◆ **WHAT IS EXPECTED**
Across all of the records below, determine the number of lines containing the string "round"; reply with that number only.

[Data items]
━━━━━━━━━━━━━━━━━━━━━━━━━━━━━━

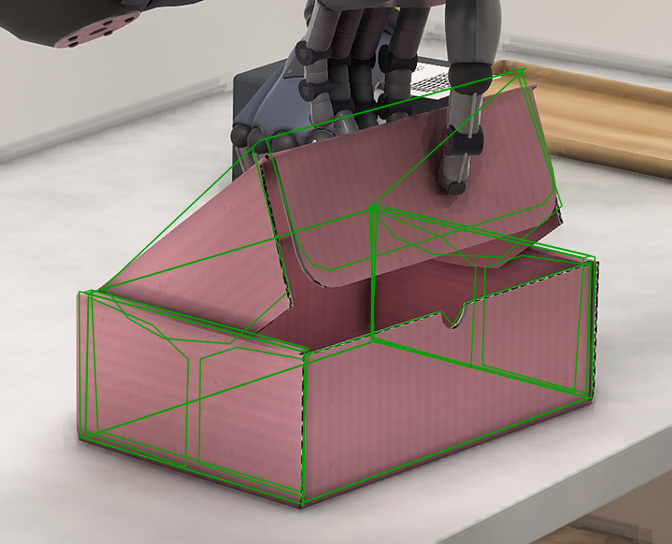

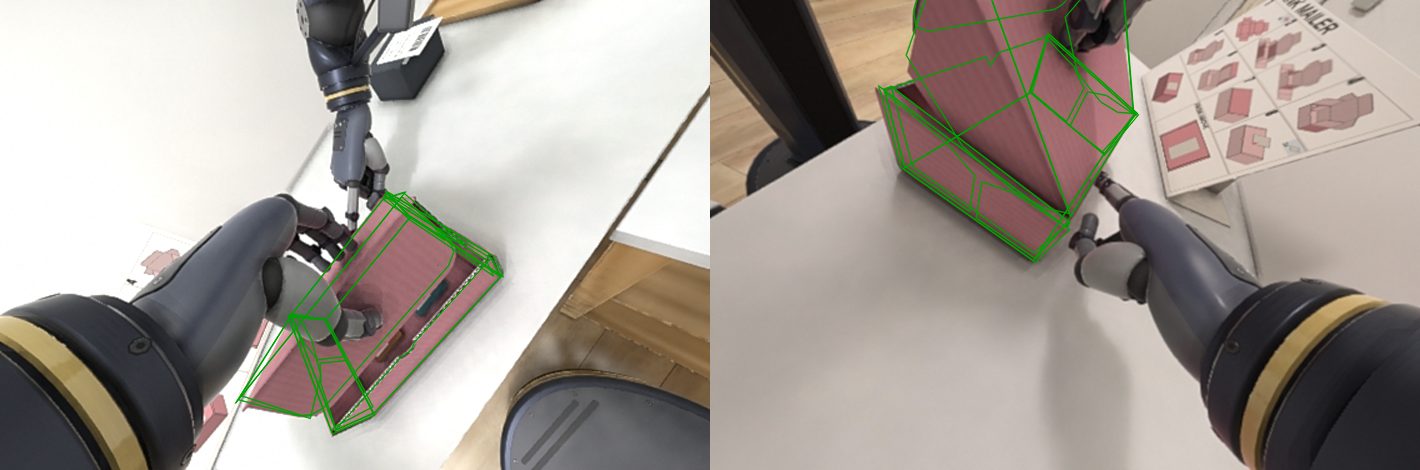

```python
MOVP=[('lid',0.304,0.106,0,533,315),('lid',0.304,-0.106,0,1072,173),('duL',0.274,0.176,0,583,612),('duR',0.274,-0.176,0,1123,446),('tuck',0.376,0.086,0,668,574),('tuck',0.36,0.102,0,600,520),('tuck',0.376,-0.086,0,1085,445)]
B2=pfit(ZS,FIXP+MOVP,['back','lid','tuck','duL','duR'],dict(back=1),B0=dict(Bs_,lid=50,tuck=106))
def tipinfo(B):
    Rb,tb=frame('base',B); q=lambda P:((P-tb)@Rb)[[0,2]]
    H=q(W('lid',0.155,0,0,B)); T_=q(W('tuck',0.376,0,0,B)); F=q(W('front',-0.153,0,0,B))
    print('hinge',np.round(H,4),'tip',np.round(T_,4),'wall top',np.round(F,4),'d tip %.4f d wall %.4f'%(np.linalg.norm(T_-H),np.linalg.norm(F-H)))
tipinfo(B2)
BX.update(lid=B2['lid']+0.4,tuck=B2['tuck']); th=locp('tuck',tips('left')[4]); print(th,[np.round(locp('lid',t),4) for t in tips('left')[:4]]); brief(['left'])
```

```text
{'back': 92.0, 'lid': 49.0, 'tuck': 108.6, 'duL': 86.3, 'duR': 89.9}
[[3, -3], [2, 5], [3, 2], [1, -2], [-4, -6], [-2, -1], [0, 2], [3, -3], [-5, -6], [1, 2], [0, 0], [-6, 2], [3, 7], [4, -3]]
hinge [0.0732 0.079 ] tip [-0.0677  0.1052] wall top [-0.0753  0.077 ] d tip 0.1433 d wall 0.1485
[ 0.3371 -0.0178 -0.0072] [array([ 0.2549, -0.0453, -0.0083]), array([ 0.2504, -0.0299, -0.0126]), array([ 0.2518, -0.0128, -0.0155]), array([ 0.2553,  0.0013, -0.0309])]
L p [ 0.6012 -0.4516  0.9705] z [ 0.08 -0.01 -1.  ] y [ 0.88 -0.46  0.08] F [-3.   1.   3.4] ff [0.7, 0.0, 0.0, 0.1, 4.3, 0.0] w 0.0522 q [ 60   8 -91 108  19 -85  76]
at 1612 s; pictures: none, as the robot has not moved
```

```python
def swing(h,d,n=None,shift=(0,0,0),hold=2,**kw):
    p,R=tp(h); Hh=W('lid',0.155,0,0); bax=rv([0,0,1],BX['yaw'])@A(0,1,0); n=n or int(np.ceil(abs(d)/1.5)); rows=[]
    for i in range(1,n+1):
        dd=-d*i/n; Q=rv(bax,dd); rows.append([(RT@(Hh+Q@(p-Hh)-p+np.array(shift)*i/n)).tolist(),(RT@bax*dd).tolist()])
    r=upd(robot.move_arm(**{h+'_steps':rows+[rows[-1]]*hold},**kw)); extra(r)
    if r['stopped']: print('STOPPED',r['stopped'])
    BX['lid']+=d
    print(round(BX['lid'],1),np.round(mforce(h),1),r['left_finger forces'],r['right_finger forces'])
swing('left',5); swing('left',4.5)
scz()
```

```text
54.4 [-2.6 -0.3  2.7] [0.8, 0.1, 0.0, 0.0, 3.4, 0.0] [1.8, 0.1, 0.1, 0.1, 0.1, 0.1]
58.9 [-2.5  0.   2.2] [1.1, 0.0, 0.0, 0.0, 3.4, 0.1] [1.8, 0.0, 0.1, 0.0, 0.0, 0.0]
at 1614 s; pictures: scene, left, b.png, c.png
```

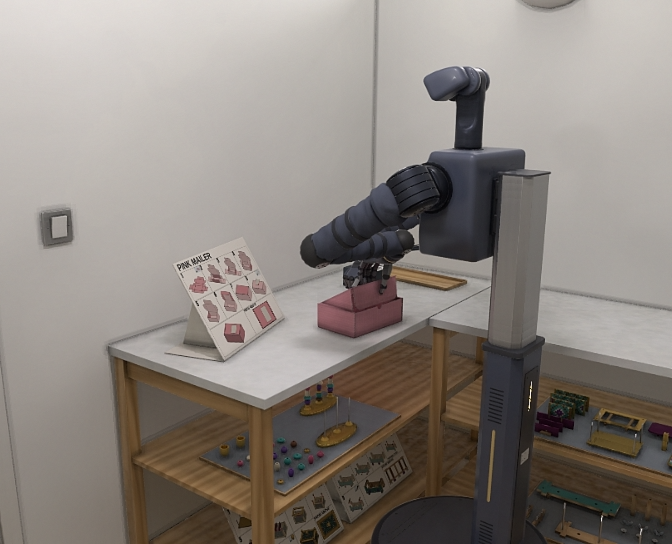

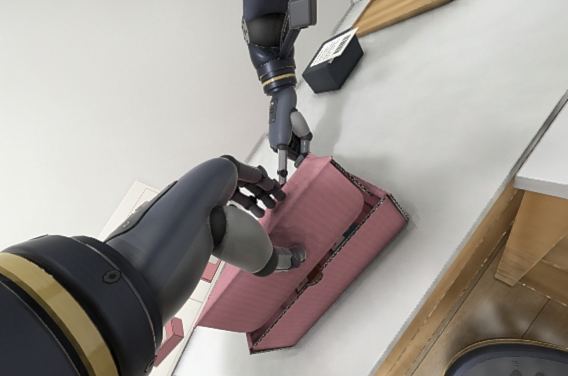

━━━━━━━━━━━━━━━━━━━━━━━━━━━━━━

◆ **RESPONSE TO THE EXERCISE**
3